Careful distinction between the counterfactual assessments and the actual implementation of a different response in another country is essential. The counterfactual assessments reflect the response as measured by the reduction in the reproduction number Rt, which is broader than a policy response, as it also encompasses adherence to voluntary recommendations and associated rules. Moreover, implementing a policy response in another country requires the local ability to facilitate measures for discretionary rules and enforce mandatory rules, similar to how it is done in the original country. Therefore, quantifying the implementation of an actual policy response from another country should ideally account for a range of factors, such as variations in healthcare systems, legal systems, culture, public trust in governmental institutions, socioeconomic status, and the nature of the workforce (e.g., possibilities for remote working), which is rather complex. Additionally, time-varying aspects, such as responses in neighboring countries or the potential risk of exceeding healthcare capacities, play a role in public support for control measures.
Our analysis does not account for the active steering of control measures based on the epidemiological situation in each country. Continuous epidemic monitoring will lead to intensified control measures when the current set proves insufficient to curb rising mortality, and to relaxation of measures when mortality is low or control appears overly stringent. However, inherent to delays in monitoring the impact of these measures, from implementation to decreasing rates of hospitalization or mortality due to COVID-19, we believe that adaptive control likely will not alter the presented outcomes.

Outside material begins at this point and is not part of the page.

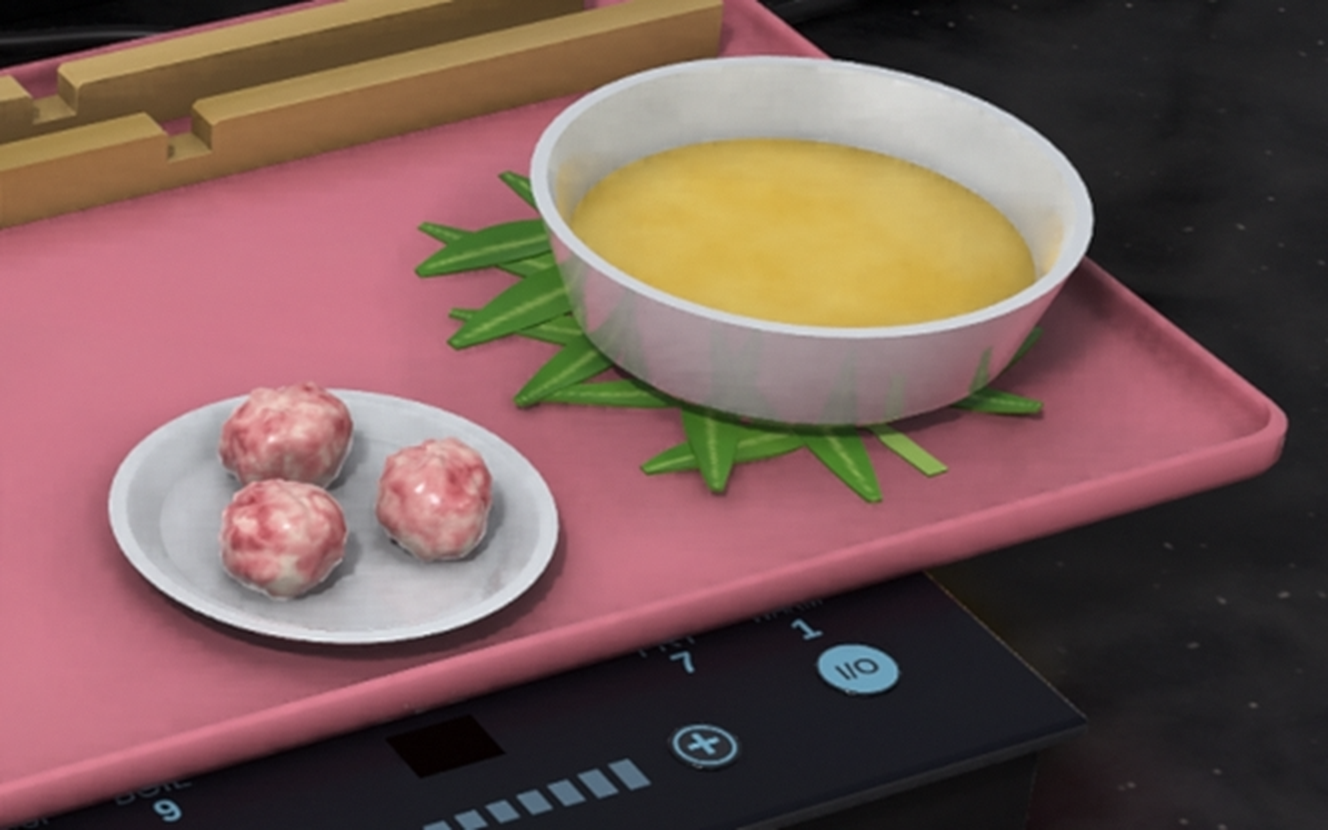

These findings should also be interpreted considering the limited duration of the study period and available knowledge at the time. For instance, during the first COVID-19 wave, it was unknown that an effective vaccine would become available within a year, that individuals with mild infections could suffer from post-COVID conditions, and that several new, more transmissible variants would emerge within 2 years, each with different illness severity. Moreover, different responses affect the speed of (herd) immunity buildup, potentially leading to varied outcomes when evaluating the same strategies over a longer period.
Our study contributes to discussions about the merits of the different approaches taken in European countries. They demonstrate that the outcome of response is determined not only by the response itself but also to a large extent by small differences in the initial epidemiological situation in each country. Some countries had relatively low mortality rates for any of the six responses evaluated here, and these countries could afford a response that was less stringent; other countries faced relatively high mortality rates for any of the six response evaluated here, and these countries could ill afford a less stringent response. This underscores that a proper response has to be carefully tailored to the epidemiological situation in each country.